3. The task of coming up with new patterns of sustainable specialization and trade, which I think of as one of the central issues in the PSST story, is not captured in the input-output framework.

The Handle-Baumol Model of Stagnation

Handle writes,

we have a savings glut – it’s on the demand side for capital, not the supply side. The savings rate in the US really hasn’t moved all that much, but there are fewer profitable places to invest the same amount of savings, so to clear the market, rates fall in the competition for yield.

Again, the point is that normal labor market forces gradually reallocate the labor force from higher-labor-productivity-growth industries to lower-labor-productivity growth sectors.

The NCH sectors are exactly those places, which for whatever reason, we can observe very low rates of labor productivity growth over time, and the reason is because they are dependent on human factors which cannot be easily sped up to any significant degree.

So, we have a lot of labor now working in sectors where the reduction in labor (or increase in output) that you get from an additional unit of capital is low. I can see where that would make the return on capital low. I think you still need to tell a story to explain why savers are willing to accept those low returns. And you have to explain why saving and investment does not gravitate toward India and other places where the opportunities to produce much more with less labor ought to still be there.

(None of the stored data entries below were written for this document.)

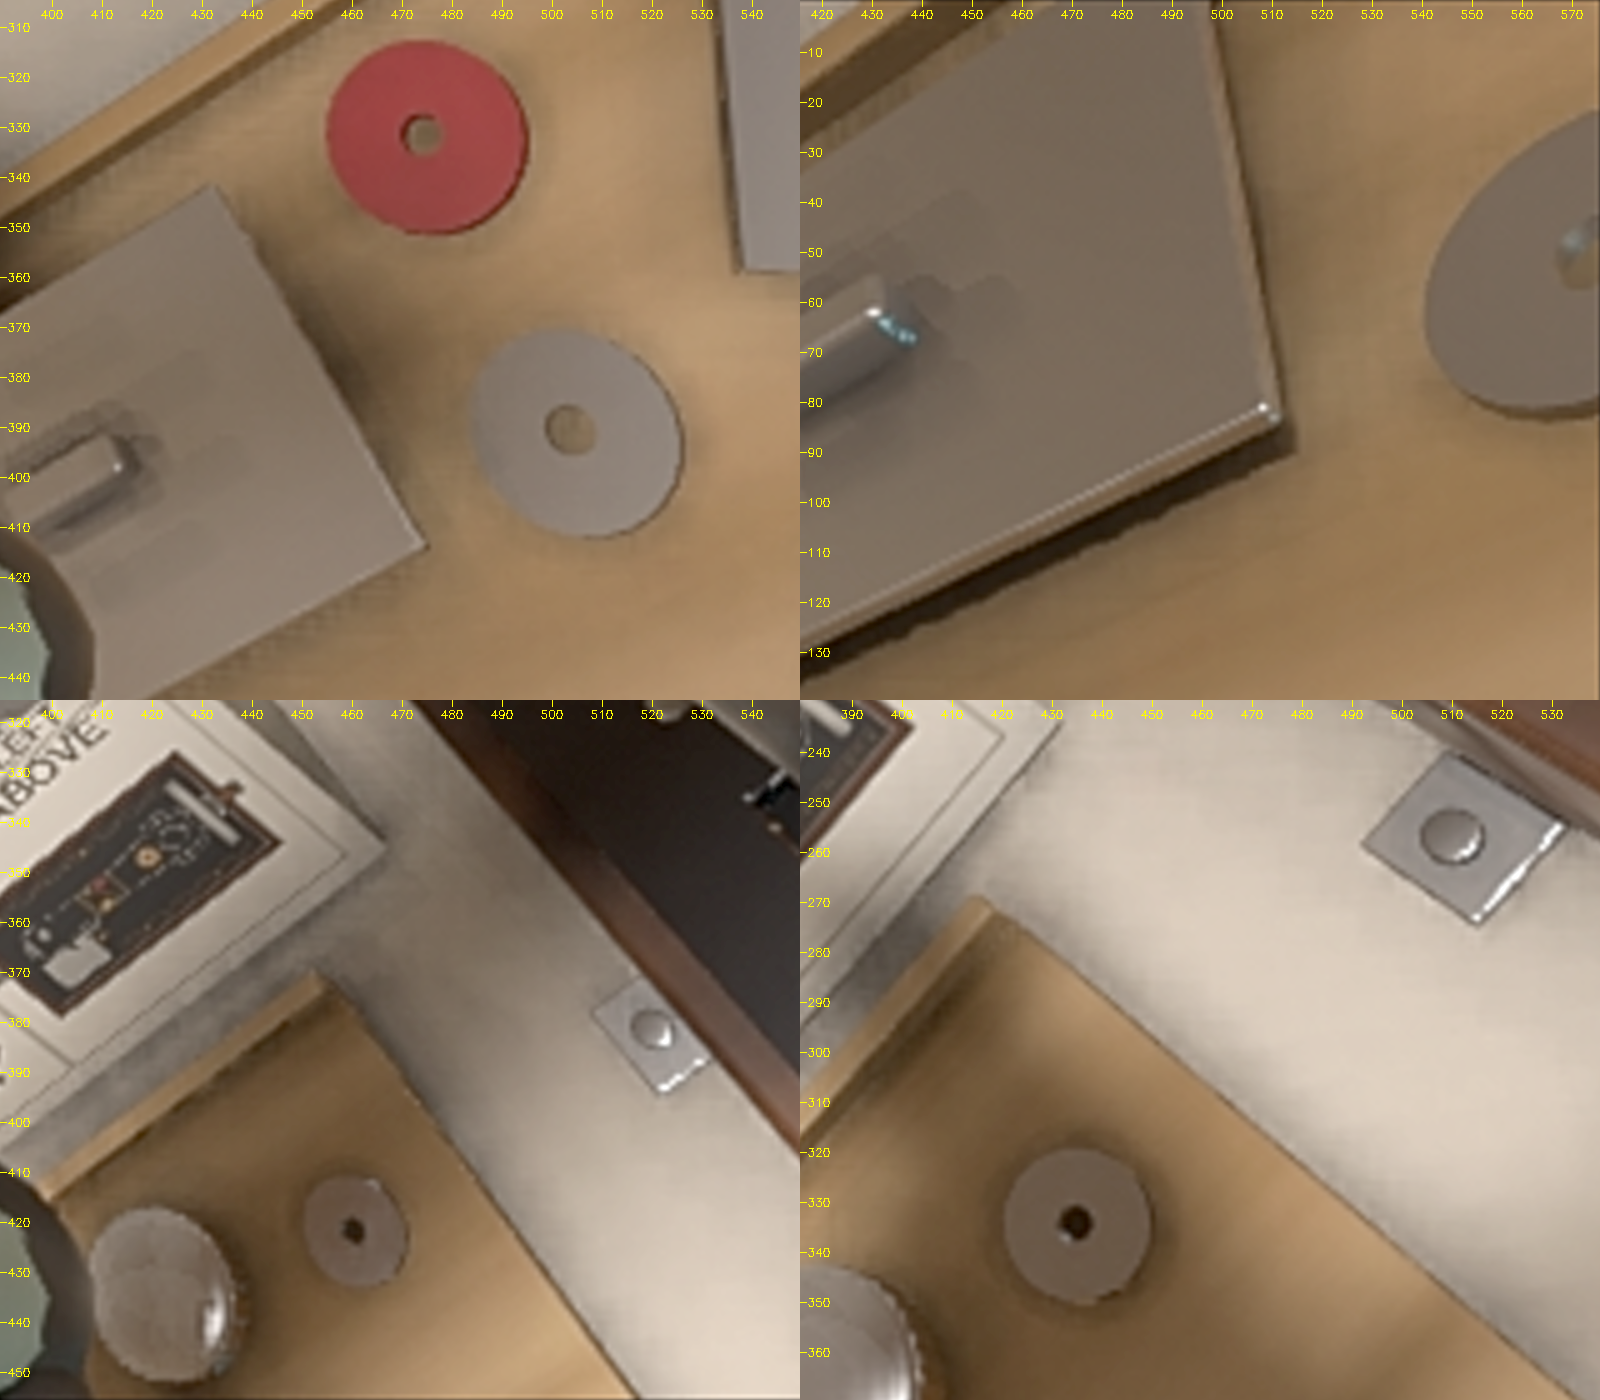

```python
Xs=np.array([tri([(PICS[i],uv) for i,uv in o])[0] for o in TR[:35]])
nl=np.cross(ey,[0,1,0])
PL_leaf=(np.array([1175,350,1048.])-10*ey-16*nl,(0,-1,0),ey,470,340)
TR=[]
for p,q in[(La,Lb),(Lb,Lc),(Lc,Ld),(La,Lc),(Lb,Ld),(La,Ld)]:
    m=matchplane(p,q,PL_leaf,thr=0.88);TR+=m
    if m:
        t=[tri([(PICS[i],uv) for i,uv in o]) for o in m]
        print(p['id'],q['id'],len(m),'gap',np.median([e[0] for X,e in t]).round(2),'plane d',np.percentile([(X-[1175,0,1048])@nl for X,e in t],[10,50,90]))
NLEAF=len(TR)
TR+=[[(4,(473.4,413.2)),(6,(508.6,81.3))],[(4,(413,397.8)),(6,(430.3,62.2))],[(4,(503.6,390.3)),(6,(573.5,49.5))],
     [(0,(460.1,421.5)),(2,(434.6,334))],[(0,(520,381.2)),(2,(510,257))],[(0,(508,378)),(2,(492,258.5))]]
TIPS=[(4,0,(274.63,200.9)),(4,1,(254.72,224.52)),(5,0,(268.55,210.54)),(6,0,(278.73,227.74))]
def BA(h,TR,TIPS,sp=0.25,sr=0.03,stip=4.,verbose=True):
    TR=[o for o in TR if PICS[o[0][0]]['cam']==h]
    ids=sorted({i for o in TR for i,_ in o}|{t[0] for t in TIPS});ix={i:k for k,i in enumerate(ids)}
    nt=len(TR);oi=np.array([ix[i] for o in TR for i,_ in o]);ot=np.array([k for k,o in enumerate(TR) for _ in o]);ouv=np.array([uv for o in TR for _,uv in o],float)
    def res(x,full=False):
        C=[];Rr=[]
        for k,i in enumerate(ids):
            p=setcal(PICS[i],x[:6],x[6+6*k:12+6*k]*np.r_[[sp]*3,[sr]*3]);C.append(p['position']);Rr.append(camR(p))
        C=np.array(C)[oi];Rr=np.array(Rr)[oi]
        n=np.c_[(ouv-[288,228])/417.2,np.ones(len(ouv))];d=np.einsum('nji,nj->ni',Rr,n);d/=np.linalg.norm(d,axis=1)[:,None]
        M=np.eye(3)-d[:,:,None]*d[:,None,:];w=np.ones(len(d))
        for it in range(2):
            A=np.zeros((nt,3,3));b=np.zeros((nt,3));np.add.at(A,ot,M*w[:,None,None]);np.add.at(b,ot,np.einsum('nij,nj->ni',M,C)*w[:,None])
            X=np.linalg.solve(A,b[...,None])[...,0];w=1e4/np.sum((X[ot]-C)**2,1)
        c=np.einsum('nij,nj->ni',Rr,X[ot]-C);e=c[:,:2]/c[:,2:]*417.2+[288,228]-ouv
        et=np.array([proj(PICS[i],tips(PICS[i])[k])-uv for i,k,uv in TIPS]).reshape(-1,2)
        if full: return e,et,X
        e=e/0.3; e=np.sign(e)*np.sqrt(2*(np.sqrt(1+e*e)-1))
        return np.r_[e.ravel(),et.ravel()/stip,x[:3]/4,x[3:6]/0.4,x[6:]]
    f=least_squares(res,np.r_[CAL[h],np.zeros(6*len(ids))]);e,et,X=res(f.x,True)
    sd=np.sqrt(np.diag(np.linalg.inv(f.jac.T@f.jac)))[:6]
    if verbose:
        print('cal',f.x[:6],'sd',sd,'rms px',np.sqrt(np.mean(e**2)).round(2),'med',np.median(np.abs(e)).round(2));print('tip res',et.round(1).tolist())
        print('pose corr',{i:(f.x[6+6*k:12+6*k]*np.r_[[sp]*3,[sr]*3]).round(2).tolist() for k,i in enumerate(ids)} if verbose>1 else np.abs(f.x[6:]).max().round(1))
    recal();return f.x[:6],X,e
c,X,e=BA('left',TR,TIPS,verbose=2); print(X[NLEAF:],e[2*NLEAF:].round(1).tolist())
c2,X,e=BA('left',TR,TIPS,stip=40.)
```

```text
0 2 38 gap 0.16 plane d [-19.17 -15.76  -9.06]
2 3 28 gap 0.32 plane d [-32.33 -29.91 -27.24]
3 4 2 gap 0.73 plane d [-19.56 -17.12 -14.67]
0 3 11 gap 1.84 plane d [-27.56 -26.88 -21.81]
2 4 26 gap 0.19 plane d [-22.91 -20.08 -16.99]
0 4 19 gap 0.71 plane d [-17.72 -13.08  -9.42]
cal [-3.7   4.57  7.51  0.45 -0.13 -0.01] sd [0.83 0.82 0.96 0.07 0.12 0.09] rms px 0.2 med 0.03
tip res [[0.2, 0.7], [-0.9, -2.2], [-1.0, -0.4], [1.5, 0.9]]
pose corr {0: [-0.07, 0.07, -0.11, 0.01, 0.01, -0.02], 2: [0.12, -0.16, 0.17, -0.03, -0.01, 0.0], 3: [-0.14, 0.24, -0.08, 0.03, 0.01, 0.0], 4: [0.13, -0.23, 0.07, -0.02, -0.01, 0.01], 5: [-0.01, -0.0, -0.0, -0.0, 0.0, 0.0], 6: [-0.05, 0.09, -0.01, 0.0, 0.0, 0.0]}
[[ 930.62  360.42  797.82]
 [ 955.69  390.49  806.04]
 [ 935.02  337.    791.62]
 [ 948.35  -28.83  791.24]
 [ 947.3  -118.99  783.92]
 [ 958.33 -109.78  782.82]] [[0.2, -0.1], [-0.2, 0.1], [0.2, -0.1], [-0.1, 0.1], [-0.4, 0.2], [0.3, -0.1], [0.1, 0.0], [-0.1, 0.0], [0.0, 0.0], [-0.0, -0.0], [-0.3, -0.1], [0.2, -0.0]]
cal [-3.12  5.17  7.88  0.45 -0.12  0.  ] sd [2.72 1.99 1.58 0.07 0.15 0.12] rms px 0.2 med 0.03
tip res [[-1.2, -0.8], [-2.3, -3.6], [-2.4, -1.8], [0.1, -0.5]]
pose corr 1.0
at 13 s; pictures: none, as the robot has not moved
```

Finally, even if the story holds up, it is a story of supply-side stagnation, is it not? I suppose that you can say that with low investment you get a Keynesian demand-side shortfall, but that is just hand-waving, right? Or have I been into PSST so long that all Keynesian macro seems like hand-waving to me?

Stability of Government

In this essay, I write,

Ultimately, it is the cultural beliefs of citizens that determines whether a limited-access order or an open-access order can remain stable. For a limited-access order, the necessity is for citizens to give enough legitimacy to the monarch to enable the monarch to rule without having to give way to an open-access order. For an open-access order the necessity is for citizens to withhold legitimacy from the government when it tries to expand too much.

Since I first composed that essay, I have come to think that open-access orders have two sources of stability. One is the fact that nearly everyone feels that they have a stake in the system. The other source is the set of norms and beliefs that had to develop to make an open-access order possible in the first place. Those layers of beliefs provide a strong counter-weight to disorderly political activism.